HOUSTON (KIAH) — Goodbye, summer. Hello, (meteorological) fall!
The autumnal equinox, which marks the beginning of astronomical fall, isn't scheduled to arrive until Sept. 22. But for weather and climate record-keeping purposes, the seasons are neatly divided into "meteorological" seasons of three months each — and "meteorological fall" consists of September, October and November.
NOAA's Climate Prediction Center believes that most of the U.S. is likely to experience warmer-than-normal temperatures over the course of September, October and November.
The map below shows nearly the entire country in shades or orange, indicating NOAA's forecast for a warm fall. The darker shades of orange around Colorado and the Northeast mean those states are the most likely to see hotter-than-average temperatures.
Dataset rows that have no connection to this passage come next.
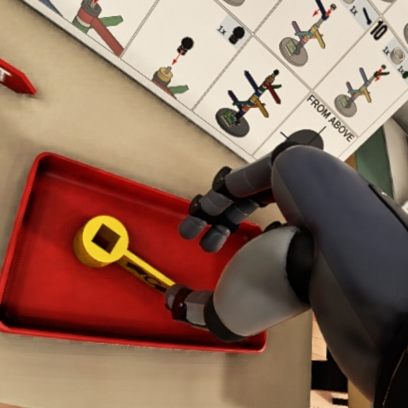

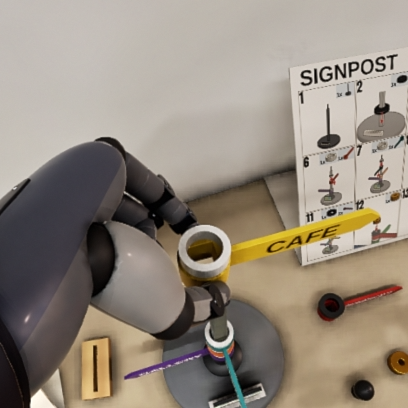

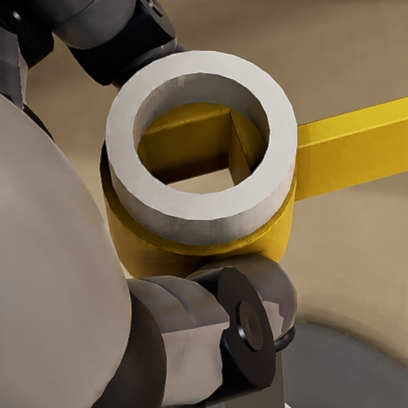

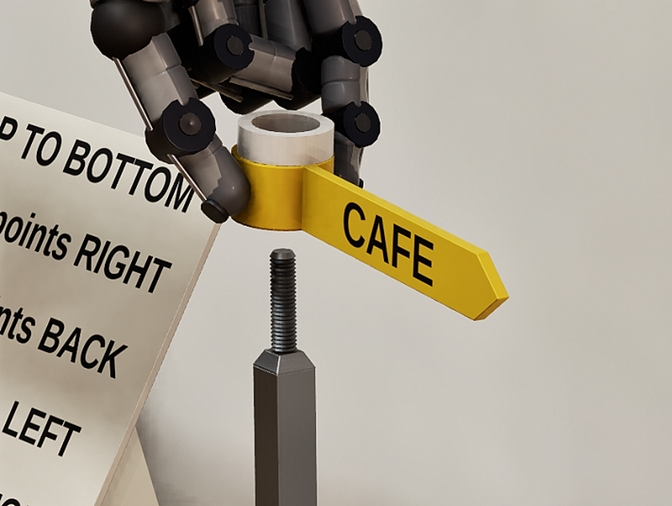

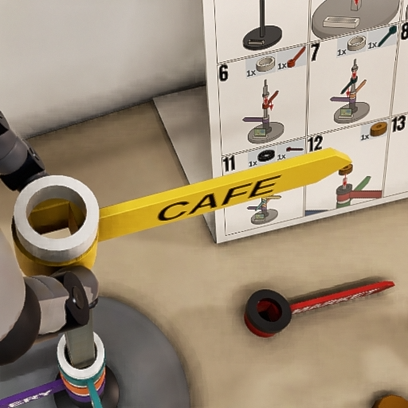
The rain outlook isn't quite as clear, but favors a drier-than-normal season for a large swath of the country. Only Washington state and Florida are looking wetter than usual, while Colorado, Utah, southern Illinois, Indiana and Kentucky all have especially high chances of a dry meteorological fall.
Some of the most populated areas, along the coasts, for example, fall in the "equal chances" category. This doesn't mean these areas will see near-normal precipitation, but rather that these areas have an equal chance of above-normal, below-normal or near-normal precipitation. Essentially, there is no clear indicator to make a confident forecast one way or another.
NOAA's Climate Prediction Center weighs several factors into their long-range outlooks. One of those is the ongoing La Niña pattern. La Niña means the sea surface temperatures of the Pacific Ocean near the equator are cooler than normal, which impacts global weather patterns in a specific way.
The warm temperatures and potentially dry skies are an ongoing drought concern, a NOAA spokesperson told Nexstar earlier this month. La Niña lasting through the fall and winter would likely mean making a very bad drought even worse for the band of states from California to Texas, which are seeing the worst drought conditions.
The outlook for September, specifically, indicates that temperatures in a large area of the West are leaning toward warmer-than-normal. But there's also a large area (mainly in the Southeast) in the vague "equal chances" range.
September's precipitation outlook is even more tricky. Again, a large area falls in the "equal chances" forecast zone. Of course, in September, the wild card for the Gulf Coast states is the arrival of a tropical system. As of Wednesday, a named storm is not expected to make landfall within the next five days.
La Niña, which often has an impact on hurricane season in the Atlantic, runs through November. La Niña years typically correspond with busy and especially destructive hurricane seasons, and this year NOAA expects somewhere between three and five “major” hurricanes to form.